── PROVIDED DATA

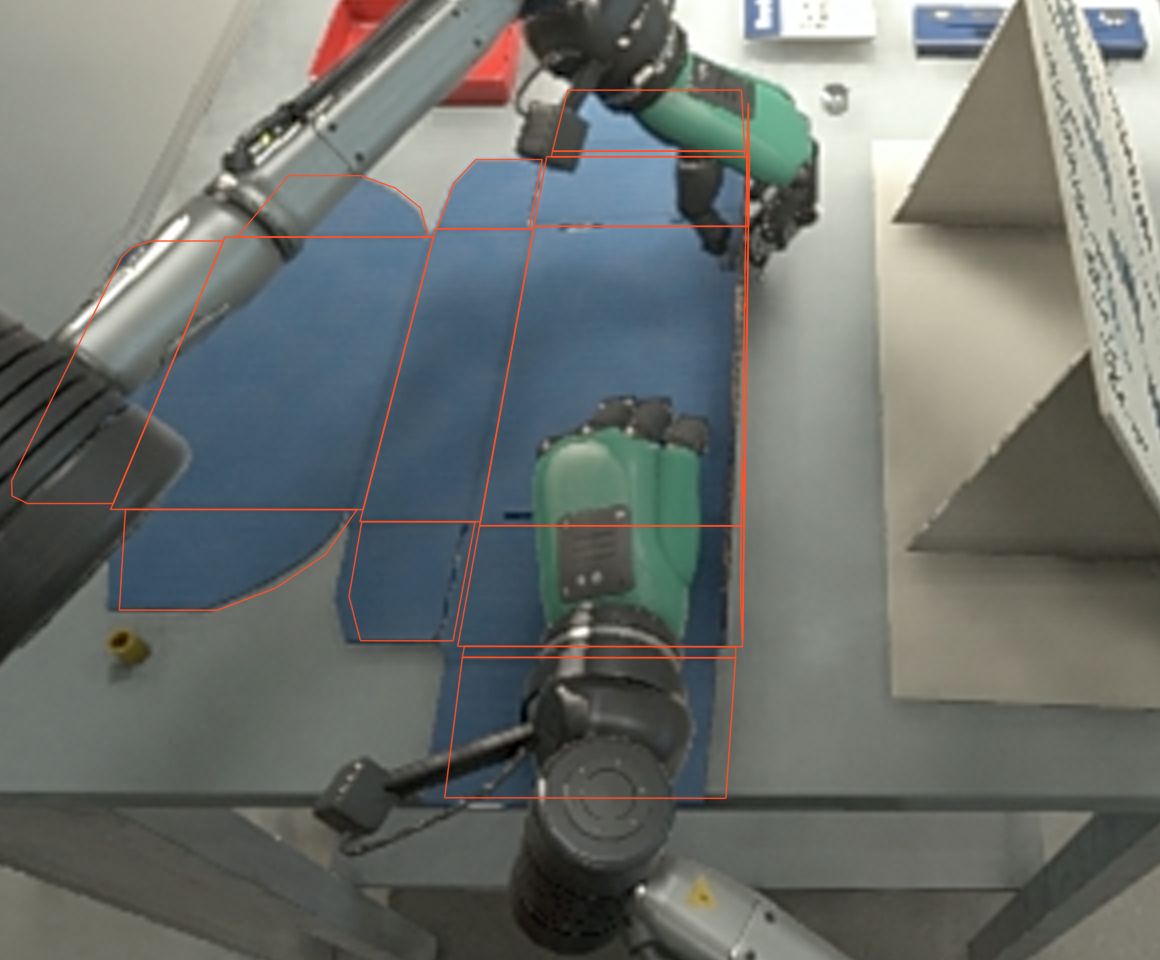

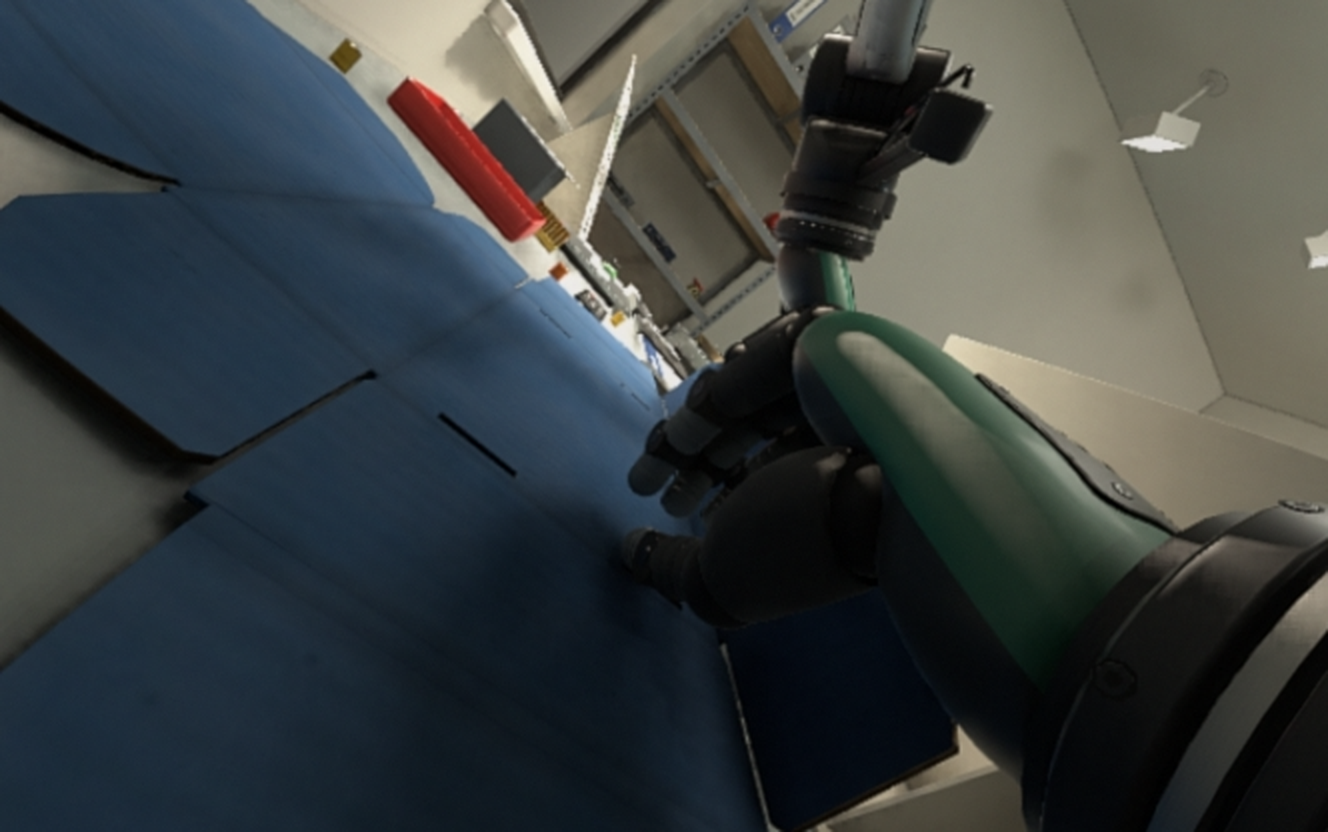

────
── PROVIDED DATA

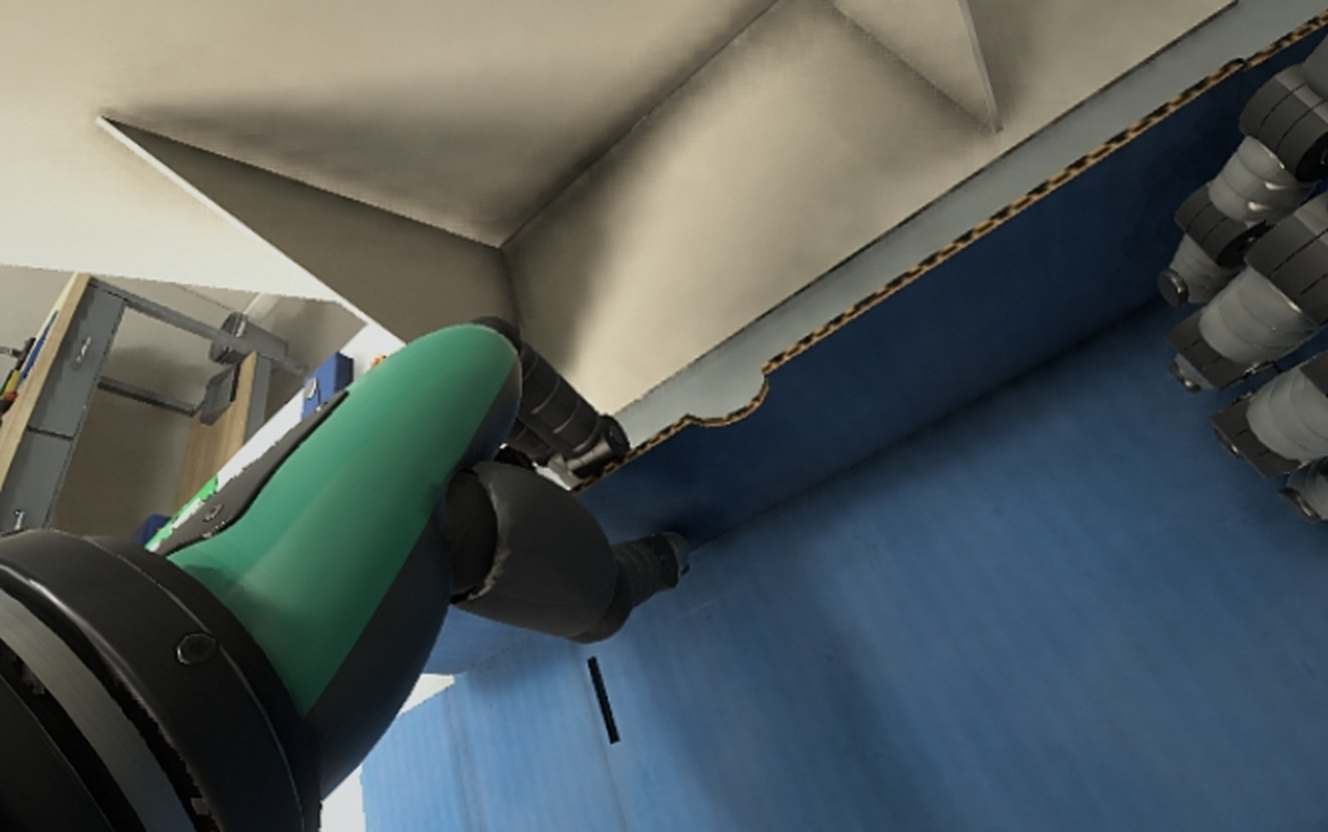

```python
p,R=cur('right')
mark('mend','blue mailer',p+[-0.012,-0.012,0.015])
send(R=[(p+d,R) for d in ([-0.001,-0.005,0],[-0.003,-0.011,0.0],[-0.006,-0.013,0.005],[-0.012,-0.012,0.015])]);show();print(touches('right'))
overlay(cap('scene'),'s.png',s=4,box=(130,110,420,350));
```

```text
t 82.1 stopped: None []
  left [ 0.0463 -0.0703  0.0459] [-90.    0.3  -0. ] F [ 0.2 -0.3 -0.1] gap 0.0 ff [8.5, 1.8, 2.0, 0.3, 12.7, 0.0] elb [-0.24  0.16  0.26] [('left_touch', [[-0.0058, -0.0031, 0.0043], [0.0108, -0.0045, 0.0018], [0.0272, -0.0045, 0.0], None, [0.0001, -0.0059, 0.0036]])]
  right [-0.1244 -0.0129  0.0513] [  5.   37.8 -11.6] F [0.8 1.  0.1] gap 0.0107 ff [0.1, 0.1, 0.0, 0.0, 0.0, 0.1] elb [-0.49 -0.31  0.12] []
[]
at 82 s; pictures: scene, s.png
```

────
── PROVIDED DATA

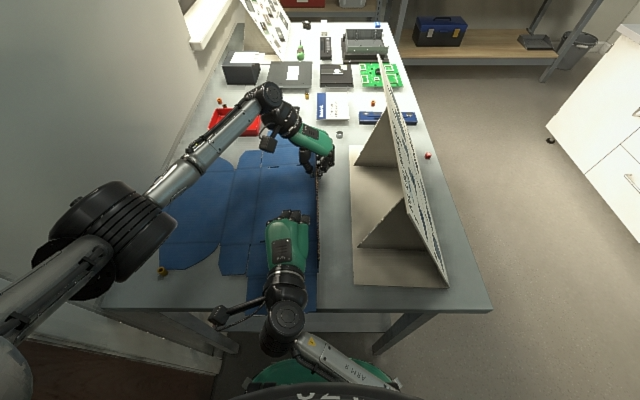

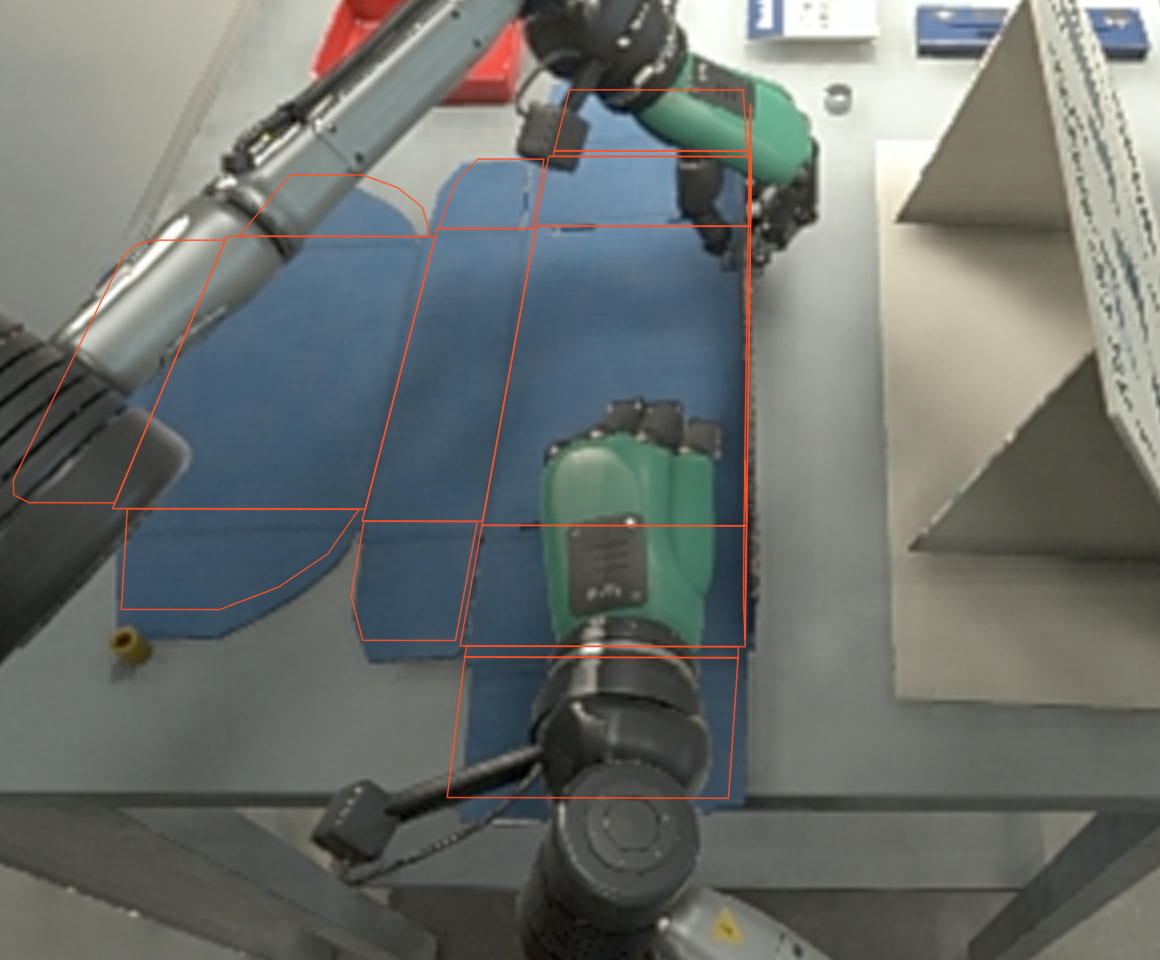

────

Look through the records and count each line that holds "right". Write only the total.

3